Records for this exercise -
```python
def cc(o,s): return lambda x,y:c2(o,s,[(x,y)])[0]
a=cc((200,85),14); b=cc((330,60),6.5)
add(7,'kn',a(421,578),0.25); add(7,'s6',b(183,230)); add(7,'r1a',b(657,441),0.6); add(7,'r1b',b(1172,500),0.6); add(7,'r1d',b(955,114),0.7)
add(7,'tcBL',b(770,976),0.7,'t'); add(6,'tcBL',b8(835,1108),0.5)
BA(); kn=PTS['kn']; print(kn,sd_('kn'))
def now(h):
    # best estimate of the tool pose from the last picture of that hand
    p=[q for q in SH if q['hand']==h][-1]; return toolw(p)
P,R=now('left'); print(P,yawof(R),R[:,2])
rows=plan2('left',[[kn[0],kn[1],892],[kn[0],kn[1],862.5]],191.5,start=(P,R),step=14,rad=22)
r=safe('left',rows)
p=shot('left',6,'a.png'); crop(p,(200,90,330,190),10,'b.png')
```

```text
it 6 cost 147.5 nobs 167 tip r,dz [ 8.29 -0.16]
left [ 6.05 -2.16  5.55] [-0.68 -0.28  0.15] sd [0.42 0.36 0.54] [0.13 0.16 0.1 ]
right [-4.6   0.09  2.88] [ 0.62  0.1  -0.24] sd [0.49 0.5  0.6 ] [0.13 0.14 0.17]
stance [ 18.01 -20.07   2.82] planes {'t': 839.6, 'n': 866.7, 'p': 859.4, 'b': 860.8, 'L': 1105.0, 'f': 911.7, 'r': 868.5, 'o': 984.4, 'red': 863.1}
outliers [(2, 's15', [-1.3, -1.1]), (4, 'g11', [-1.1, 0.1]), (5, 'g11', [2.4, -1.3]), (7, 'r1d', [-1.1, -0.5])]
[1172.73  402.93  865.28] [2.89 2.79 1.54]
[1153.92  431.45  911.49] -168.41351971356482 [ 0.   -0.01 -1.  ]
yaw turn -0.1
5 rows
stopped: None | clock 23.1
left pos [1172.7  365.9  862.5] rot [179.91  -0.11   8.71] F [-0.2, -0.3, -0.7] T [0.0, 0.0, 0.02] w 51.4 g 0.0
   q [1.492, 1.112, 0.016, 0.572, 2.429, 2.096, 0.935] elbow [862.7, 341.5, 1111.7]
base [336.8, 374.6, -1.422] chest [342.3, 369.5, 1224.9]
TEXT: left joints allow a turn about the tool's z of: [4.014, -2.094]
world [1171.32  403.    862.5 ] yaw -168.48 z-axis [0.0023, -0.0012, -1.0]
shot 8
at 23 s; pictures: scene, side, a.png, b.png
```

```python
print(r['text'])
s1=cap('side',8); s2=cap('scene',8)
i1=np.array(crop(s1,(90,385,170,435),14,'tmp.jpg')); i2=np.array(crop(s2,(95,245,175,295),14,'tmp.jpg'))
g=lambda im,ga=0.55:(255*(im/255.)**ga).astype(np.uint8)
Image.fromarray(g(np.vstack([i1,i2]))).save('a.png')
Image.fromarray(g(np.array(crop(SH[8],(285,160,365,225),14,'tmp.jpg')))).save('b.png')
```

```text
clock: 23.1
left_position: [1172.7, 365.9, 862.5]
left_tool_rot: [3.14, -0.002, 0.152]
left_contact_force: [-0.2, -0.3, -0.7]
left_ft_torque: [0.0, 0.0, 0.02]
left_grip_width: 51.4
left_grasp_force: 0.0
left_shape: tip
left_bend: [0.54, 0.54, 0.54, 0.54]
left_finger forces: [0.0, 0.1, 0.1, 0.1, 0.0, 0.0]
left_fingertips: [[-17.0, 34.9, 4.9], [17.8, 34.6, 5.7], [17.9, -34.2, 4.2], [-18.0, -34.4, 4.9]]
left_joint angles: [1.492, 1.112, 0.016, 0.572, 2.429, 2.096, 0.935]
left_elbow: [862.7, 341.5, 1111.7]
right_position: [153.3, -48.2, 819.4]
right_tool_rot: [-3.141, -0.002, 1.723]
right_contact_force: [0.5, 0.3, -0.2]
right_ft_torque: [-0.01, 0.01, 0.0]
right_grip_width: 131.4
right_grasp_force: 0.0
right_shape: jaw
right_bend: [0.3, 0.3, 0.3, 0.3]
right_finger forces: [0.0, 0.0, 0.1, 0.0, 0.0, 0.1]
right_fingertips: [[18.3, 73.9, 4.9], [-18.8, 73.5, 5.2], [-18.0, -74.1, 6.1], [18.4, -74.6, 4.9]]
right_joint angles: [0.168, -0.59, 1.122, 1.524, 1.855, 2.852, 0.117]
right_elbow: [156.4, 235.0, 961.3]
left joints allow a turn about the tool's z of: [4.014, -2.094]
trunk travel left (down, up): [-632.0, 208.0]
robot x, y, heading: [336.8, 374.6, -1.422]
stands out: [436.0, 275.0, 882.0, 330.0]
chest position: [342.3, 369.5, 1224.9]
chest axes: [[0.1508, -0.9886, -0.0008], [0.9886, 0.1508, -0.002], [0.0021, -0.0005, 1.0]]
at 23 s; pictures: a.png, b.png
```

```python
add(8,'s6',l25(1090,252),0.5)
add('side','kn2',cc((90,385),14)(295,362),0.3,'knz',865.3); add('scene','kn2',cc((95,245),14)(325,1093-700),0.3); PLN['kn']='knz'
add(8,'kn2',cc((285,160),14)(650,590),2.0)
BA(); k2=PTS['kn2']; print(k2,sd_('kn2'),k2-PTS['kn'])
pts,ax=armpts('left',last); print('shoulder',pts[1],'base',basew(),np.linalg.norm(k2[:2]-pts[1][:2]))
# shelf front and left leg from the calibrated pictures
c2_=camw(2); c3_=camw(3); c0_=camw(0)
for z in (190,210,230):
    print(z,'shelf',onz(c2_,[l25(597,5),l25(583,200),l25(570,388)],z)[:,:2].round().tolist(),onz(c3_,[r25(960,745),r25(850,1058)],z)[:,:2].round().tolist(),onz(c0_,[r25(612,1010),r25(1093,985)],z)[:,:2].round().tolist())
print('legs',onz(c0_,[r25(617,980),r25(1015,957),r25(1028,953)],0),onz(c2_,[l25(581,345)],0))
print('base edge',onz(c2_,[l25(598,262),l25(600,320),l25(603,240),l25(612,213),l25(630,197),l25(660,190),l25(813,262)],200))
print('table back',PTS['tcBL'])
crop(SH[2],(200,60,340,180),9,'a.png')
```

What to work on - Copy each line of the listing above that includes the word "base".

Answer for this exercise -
base [336.8, 374.6, -1.422] chest [342.3, 369.5, 1224.9]
pts,ax=armpts('left',last); print('shoulder',pts[1],'base',basew(),np.linalg.norm(k2[:2]-pts[1][:2]))
print('base edge',onz(c2_,[l25(598,262),l25(600,320),l25(603,240),l25(612,213),l25(630,197),l25(660,190),l25(813,262)],200))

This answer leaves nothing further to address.